We support others in the continued drive towards identifying and conceptualising key ethical issues and appropriate oversight of health systems research,35 and in arguments that we should be working towards a more nuanced and context specific form of independent oversight that both defends against poor HPSR, and that recognises and promotes researchers’ critical skills and moral commitments.36 We also recognise that in our day‐to‐day practice, we have a responsibility to build up our ‘ethical mindfulness’.37 Many of these essential relational elements of ethical practice, and of producing quality data, are given stronger emphasis in social science research ethics than in biomedical ethics,38 and are particularly relevant for HPSR where health systems are understood as social and political constructs with vital opportunities for tackling social injustice.39 They are however likely to be highly relevant to conducting many types of research all over the world.

Table 2

Summary of the outcomes

General areas	Challenges faced and where examples illustrated
Informed consent and respect for recruited participants and communities.	Information and consent processes Perception of our work being some kind of audit or check (Box 2) How much choice do some health managers and providers really have about involvement in our research?
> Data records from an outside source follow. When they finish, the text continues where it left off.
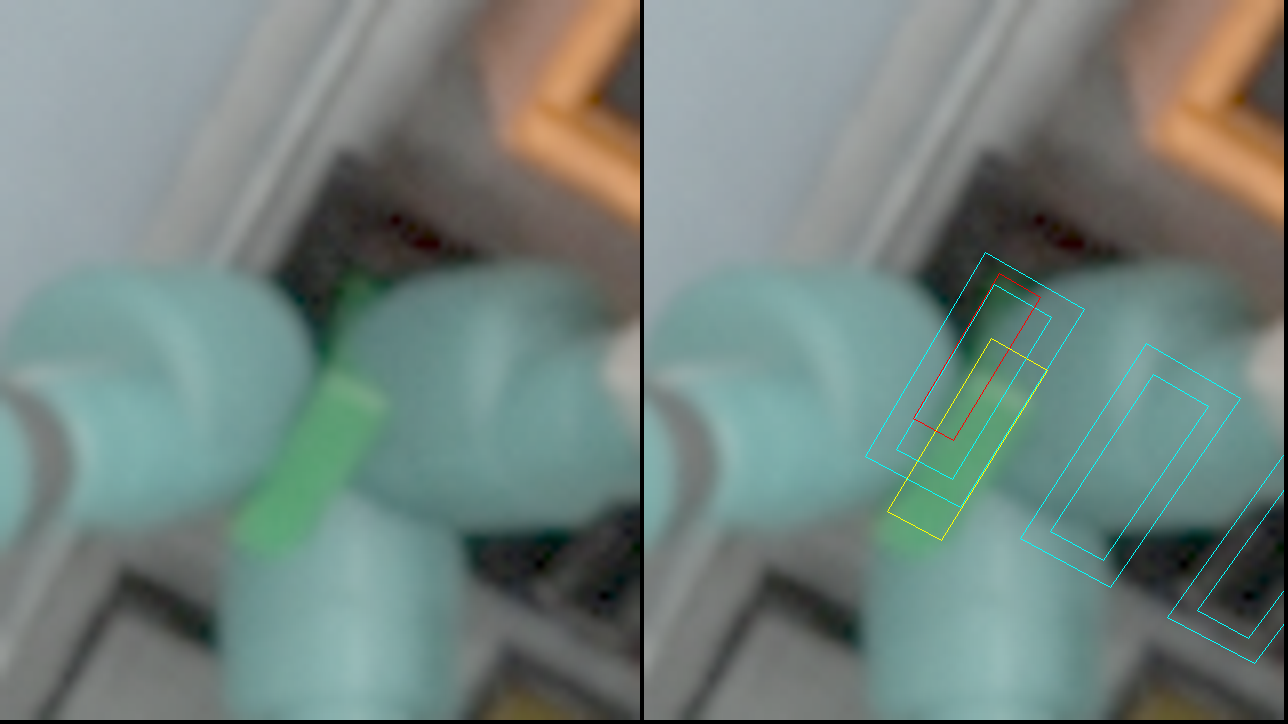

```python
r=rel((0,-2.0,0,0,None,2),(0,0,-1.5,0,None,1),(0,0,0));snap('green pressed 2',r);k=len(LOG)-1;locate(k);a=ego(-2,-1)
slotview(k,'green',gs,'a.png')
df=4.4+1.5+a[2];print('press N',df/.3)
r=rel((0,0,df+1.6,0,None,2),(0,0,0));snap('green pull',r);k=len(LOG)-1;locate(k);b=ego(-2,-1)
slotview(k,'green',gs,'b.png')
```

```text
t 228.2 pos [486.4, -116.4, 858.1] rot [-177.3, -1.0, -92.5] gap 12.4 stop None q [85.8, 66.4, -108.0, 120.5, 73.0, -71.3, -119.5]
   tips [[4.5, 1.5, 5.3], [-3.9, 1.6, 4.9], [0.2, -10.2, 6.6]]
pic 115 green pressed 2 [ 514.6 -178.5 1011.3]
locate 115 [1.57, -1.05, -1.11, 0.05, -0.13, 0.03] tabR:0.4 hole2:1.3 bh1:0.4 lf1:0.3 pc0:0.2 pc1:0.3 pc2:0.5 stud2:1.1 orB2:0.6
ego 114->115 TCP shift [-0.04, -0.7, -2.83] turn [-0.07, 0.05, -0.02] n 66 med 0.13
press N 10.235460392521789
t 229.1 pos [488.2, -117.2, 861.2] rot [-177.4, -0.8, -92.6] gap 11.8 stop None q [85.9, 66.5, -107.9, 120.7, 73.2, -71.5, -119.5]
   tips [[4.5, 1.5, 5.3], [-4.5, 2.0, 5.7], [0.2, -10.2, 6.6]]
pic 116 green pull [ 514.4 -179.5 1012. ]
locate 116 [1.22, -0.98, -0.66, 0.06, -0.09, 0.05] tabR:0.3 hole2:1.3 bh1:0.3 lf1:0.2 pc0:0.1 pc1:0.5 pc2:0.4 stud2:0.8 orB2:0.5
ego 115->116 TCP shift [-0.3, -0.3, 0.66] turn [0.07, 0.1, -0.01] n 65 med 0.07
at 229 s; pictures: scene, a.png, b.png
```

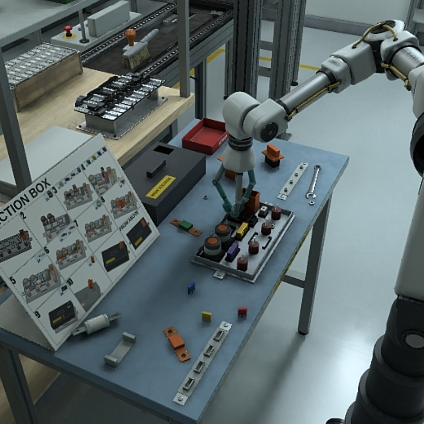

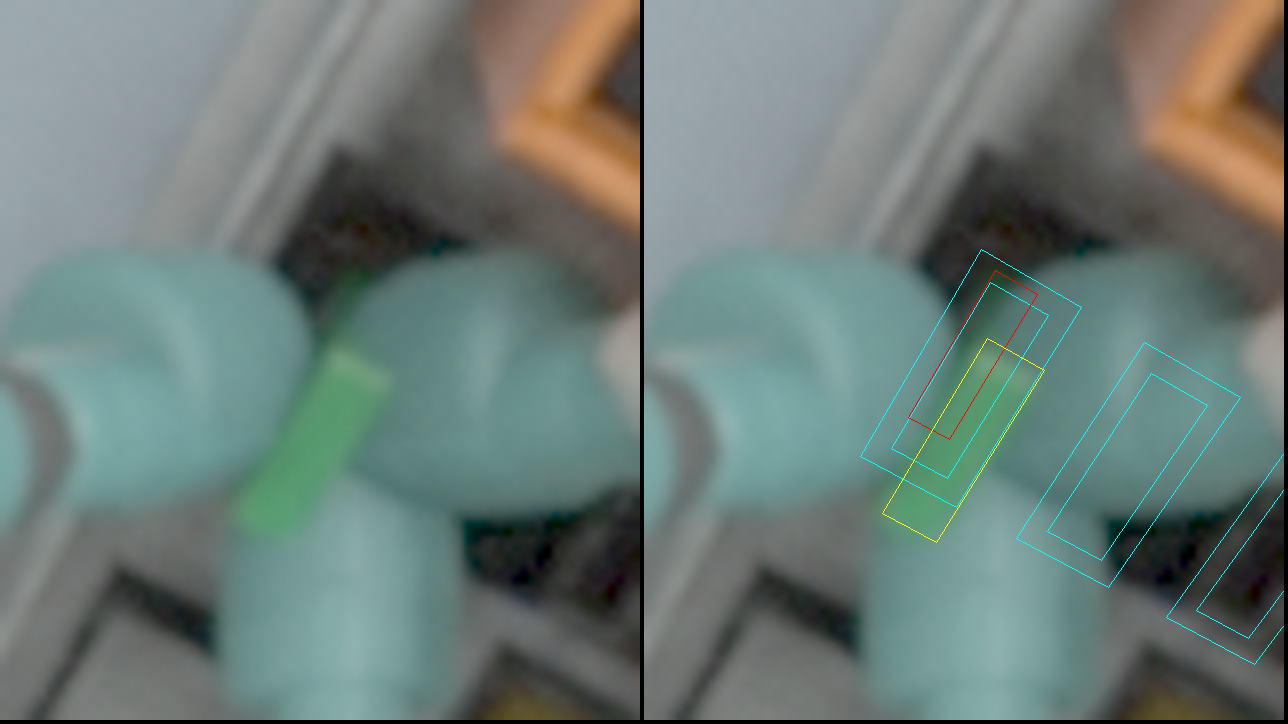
Is information we gain through informal interactions or our other capacities (or hats) covered by our consent processes? (Box 3) How long a period can our consent processes cover? Apparent perception that we can and should assist to deal with day to day problems observed or otherwise identified. Respect to participants and communities beyond consent How to respond when being informed about or observing apparently ‘unethical’ behaviour (Boxes 1 and 2) Individual informed consent in terms of fixed messages given formally to all potential participants at the outset of the study is only one part of a much wider set of interactions which show respect to diverse participants. Regular interaction, discussion and reflection with key actors wherever possible is essential. Ensuring that all actors in the research team understand and ‘buy into’ the research and research approach is essential to asking the right questions, building good quality relevant data, and minimising unrealistically high expectations. Feedback to collaborators and actors at different levels of the system is essential and may often require informal interaction, and being able to respond to requests for information and engagement with very short notice.
Social value and risk‐benefit ratios.	Individual risks and benefits are not as obviously and automatically incorporated into HPSR in the way they often are for epidemiological or clinical studies. Careful consideration and planning is needed to ensure that relationships are not harmed, and power imbalances not exacerbated. A dilemma is how to counter‐balance this cautionary approach against a transformative agenda to raise awareness about and reduce damaging imbalances in an effort to strengthen equity. Where the intention is to improve equity between actors, there needs to be careful planning and tracking of activities over time to ensure that there are no unintended perverse outcomes to the contrary. Specifically, there may be particular concerns regarding breach of confidentiality, where individuals, facilities or regions may be easily identifiable, with negative implications for future (transformative) research.
Independent review	Given the importance of committees as gatekeepers of research, and the challenges faced in terms of the resources available and the range and number of studies they have to review, we support others in advocating for strengthened support to these committees in their review of HPSR, including assessing qualitative research.